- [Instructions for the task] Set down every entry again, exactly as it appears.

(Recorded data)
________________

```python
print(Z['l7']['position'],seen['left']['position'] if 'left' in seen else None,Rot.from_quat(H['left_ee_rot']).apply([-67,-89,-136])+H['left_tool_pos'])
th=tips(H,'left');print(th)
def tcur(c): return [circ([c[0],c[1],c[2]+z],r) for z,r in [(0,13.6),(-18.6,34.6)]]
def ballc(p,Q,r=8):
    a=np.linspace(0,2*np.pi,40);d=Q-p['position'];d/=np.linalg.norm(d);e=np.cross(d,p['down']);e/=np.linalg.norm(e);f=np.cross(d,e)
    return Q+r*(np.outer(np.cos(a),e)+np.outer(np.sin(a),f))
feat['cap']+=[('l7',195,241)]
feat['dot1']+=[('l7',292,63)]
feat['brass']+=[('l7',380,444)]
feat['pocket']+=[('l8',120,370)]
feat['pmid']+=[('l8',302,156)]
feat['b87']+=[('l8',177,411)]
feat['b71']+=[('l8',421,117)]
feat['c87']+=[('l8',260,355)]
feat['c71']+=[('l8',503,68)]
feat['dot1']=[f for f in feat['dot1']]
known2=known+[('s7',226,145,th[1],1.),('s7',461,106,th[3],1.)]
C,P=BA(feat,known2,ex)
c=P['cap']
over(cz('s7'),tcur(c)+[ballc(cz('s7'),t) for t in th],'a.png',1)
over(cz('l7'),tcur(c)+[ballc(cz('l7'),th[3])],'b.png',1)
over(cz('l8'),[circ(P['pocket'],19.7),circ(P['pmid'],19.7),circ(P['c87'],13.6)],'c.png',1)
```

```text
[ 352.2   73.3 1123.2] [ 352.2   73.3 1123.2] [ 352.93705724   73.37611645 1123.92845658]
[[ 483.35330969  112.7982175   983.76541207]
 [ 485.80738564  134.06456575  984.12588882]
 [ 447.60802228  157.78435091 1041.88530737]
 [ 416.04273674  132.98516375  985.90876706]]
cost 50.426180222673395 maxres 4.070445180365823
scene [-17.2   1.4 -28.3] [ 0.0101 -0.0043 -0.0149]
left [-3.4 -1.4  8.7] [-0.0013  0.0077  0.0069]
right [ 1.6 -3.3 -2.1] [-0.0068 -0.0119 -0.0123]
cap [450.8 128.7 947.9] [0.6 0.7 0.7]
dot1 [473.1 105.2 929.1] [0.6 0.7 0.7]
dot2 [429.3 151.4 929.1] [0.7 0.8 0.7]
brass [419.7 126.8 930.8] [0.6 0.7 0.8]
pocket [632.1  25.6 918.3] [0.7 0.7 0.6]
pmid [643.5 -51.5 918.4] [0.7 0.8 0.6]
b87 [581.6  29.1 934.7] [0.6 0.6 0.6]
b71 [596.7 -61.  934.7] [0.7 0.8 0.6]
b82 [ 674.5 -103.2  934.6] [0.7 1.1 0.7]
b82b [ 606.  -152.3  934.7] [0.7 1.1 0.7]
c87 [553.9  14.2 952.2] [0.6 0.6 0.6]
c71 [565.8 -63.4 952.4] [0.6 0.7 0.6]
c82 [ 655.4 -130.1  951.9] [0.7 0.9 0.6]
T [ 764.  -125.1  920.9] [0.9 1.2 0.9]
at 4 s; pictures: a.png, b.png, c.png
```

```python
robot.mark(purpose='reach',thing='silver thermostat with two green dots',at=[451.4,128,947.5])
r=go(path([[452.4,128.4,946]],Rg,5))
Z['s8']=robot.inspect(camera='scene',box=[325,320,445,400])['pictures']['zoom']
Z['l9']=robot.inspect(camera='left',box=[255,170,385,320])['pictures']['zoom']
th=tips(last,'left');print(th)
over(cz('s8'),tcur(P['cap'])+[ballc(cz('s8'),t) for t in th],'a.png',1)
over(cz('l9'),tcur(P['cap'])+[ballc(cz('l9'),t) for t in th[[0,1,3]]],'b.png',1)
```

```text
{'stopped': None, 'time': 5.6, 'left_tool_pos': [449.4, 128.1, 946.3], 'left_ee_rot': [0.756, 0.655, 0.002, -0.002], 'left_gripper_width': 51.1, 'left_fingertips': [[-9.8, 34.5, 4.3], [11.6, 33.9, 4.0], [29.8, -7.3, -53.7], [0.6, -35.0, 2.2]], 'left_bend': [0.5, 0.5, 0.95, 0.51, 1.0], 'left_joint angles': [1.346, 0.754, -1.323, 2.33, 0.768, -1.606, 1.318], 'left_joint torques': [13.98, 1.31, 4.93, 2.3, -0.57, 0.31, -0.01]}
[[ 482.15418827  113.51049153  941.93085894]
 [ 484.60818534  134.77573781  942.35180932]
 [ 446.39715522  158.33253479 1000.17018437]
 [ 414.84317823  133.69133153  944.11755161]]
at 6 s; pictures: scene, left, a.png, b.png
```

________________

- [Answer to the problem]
```python
print(Z['l7']['position'],seen['left']['position'] if 'left' in seen else None,Rot.from_quat(H['left_ee_rot']).apply([-67,-89,-136])+H['left_tool_pos'])
th=tips(H,'left');print(th)
def tcur(c): return [circ([c[0],c[1],c[2]+z],r) for z,r in [(0,13.6),(-18.6,34.6)]]
def ballc(p,Q,r=8):
    a=np.linspace(0,2*np.pi,40);d=Q-p['position'];d/=np.linalg.norm(d);e=np.cross(d,p['down']);e/=np.linalg.norm(e);f=np.cross(d,e)
    return Q+r*(np.outer(np.cos(a),e)+np.outer(np.sin(a),f))
feat['cap']+=[('l7',195,241)]
feat['dot1']+=[('l7',292,63)]
feat['brass']+=[('l7',380,444)]
feat['pocket']+=[('l8',120,370)]
feat['pmid']+=[('l8',302,156)]
feat['b87']+=[('l8',177,411)]
feat['b71']+=[('l8',421,117)]
feat['c87']+=[('l8',260,355)]
feat['c71']+=[('l8',503,68)]
feat['dot1']=[f for f in feat['dot1']]
known2=known+[('s7',226,145,th[1],1.),('s7',461,106,th[3],1.)]
C,P=BA(feat,known2,ex)
c=P['cap']
over(cz('s7'),tcur(c)+[ballc(cz('s7'),t) for t in th],'a.png',1)
over(cz('l7'),tcur(c)+[ballc(cz('l7'),th[3])],'b.png',1)
over(cz('l8'),[circ(P['pocket'],19.7),circ(P['pmid'],19.7),circ(P['c87'],13.6)],'c.png',1)
```

```text
[ 352.2   73.3 1123.2] [ 352.2   73.3 1123.2] [ 352.93705724   73.37611645 1123.92845658]
[[ 483.35330969  112.7982175   983.76541207]
 [ 485.80738564  134.06456575  984.12588882]
 [ 447.60802228  157.78435091 1041.88530737]
 [ 416.04273674  132.98516375  985.90876706]]
cost 50.426180222673395 maxres 4.070445180365823
scene [-17.2   1.4 -28.3] [ 0.0101 -0.0043 -0.0149]
left [-3.4 -1.4  8.7] [-0.0013  0.0077  0.0069]
right [ 1.6 -3.3 -2.1] [-0.0068 -0.0119 -0.0123]
cap [450.8 128.7 947.9] [0.6 0.7 0.7]
dot1 [473.1 105.2 929.1] [0.6 0.7 0.7]
dot2 [429.3 151.4 929.1] [0.7 0.8 0.7]
brass [419.7 126.8 930.8] [0.6 0.7 0.8]
pocket [632.1  25.6 918.3] [0.7 0.7 0.6]
pmid [643.5 -51.5 918.4] [0.7 0.8 0.6]
b87 [581.6  29.1 934.7] [0.6 0.6 0.6]
b71 [596.7 -61.  934.7] [0.7 0.8 0.6]
b82 [ 674.5 -103.2  934.6] [0.7 1.1 0.7]
b82b [ 606.  -152.3  934.7] [0.7 1.1 0.7]
c87 [553.9  14.2 952.2] [0.6 0.6 0.6]
c71 [565.8 -63.4 952.4] [0.6 0.7 0.6]
c82 [ 655.4 -130.1  951.9] [0.7 0.9 0.6]
T [ 764.  -125.1  920.9] [0.9 1.2 0.9]
at 4 s; pictures: a.png, b.png, c.png
```

```python
robot.mark(purpose='reach',thing='silver thermostat with two green dots',at=[451.4,128,947.5])
r=go(path([[452.4,128.4,946]],Rg,5))
Z['s8']=robot.inspect(camera='scene',box=[325,320,445,400])['pictures']['zoom']
Z['l9']=robot.inspect(camera='left',box=[255,170,385,320])['pictures']['zoom']
th=tips(last,'left');print(th)
over(cz('s8'),tcur(P['cap'])+[ballc(cz('s8'),t) for t in th],'a.png',1)
over(cz('l9'),tcur(P['cap'])+[ballc(cz('l9'),t) for t in th[[0,1,3]]],'b.png',1)
```

```text
{'stopped': None, 'time': 5.6, 'left_tool_pos': [449.4, 128.1, 946.3], 'left_ee_rot': [0.756, 0.655, 0.002, -0.002], 'left_gripper_width': 51.1, 'left_fingertips': [[-9.8, 34.5, 4.3], [11.6, 33.9, 4.0], [29.8, -7.3, -53.7], [0.6, -35.0, 2.2]], 'left_bend': [0.5, 0.5, 0.95, 0.51, 1.0], 'left_joint angles': [1.346, 0.754, -1.323, 2.33, 0.768, -1.606, 1.318], 'left_joint torques': [13.98, 1.31, 4.93, 2.3, -0.57, 0.31, -0.01]}
[[ 482.15418827  113.51049153  941.93085894]
 [ 484.60818534  134.77573781  942.35180932]
 [ 446.39715522  158.33253479 1000.17018437]
 [ 414.84317823  133.69133153  944.11755161]]
at 6 s; pictures: scene, left, a.png, b.png
```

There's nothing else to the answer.